2- i hope I'm not offending anybody with my English , I'm not aware of my weaknesses on the subject .

$S_{\text{KJL}}=\frac{\text{KH}\cdot\text{JL} }{2}$ (1)

Also we can write the same area as:

$S_{\text{KJL}}=\frac{\text{JK}\cdot\text{KL} }{2}$ (2)

$(\text{KL})^2=(\text{JL})^2-(\text{JK})^2$ (By Pythagorean theorem) (3)

From (1) and (2) and (3), you get:

$\text{KH}\cdot\text{JL}=\text{JK}\cdot \sqrt{(\text{JL})^2-(\text{JK})^2}$

Try to solve that...

3. ## Re: Couldn't solve this question about right triangles proportions.

brilliant and thanks for the help
btw since kl isn't squared aren't we suppose to square root the (JL)^2-(JK)^2
thanks again and solving it.

4. ## Re: Couldn't solve this question about right triangles proportions.

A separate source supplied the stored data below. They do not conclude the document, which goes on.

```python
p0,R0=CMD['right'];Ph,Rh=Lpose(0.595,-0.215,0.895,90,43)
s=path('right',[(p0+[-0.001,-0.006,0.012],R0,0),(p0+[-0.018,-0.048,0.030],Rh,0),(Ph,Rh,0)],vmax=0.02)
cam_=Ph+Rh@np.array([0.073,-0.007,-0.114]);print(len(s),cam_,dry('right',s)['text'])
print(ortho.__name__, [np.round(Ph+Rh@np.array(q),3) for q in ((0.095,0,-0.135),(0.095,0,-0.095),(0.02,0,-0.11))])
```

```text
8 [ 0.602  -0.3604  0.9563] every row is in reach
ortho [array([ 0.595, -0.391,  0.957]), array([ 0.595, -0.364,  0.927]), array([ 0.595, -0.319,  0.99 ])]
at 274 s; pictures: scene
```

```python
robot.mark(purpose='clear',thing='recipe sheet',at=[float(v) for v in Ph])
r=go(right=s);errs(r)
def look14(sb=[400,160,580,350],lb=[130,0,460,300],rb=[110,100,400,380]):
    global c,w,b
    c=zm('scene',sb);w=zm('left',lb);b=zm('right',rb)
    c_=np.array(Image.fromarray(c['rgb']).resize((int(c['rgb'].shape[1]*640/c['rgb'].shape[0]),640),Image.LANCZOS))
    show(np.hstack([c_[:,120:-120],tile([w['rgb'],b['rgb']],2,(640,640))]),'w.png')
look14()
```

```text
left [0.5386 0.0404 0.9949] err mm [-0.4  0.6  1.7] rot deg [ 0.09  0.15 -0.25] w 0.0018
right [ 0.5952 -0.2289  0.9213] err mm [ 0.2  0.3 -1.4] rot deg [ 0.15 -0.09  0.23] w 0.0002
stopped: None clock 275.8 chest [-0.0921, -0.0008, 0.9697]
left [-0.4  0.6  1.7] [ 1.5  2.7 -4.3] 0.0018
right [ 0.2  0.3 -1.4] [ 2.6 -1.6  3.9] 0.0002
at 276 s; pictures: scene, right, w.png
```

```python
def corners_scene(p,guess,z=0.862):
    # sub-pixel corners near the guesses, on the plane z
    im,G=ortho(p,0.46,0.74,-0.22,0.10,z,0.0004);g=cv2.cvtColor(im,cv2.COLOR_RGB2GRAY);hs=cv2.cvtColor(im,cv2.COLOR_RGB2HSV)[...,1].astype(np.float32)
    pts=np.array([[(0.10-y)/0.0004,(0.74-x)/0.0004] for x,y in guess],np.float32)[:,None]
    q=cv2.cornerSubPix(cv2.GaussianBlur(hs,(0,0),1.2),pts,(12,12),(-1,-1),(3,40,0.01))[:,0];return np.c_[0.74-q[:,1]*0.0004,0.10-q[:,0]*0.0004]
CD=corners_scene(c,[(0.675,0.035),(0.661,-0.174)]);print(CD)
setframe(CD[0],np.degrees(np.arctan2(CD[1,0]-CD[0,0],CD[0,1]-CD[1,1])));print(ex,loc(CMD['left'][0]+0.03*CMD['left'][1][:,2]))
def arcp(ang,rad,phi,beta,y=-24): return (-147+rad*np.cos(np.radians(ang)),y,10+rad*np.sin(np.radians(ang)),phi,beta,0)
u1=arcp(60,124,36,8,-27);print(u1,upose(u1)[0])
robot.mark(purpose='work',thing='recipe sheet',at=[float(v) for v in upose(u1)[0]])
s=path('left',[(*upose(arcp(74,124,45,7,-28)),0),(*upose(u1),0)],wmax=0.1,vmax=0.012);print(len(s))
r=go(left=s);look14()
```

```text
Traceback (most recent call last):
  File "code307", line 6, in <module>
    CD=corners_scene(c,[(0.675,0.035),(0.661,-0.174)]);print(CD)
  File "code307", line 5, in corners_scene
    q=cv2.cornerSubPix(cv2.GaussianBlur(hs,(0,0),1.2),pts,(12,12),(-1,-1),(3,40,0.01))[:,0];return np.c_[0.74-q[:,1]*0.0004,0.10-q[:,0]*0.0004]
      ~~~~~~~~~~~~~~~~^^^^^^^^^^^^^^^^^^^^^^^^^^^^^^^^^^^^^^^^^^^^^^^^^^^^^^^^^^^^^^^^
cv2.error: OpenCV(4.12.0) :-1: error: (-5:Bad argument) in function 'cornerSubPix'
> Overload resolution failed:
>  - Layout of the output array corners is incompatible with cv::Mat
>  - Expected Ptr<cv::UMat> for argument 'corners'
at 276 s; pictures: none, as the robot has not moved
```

Originally Posted by KnowSeeker
brilliant and thanks for the help
btw since kl isn't squared aren't we suppose to square root the (JL)^2-(JK)^2
thanks again and solving it.
You are absolutely right! I have already fixed that...

5. ## Re: Couldn't solve this question about right triangles proportions.

unfortunately i couldn't solve it.
i ended up having a chaos !
i used bagatrix algebra and it produced six pages of steps then ended up using quadratic equation ???
i am about to study intermediate algebra so i don't think i am up to the task i have a long way to go .

6. ## Re: Couldn't solve this question about right triangles proportions.

Hi KnowSeeker,
KH is the geometric mean of JH and HL.12^2 =x(40-x).Solve for x and then using Pythagoras findJK

bjh

7. ## Re: Couldn't solve this question about right triangles proportions.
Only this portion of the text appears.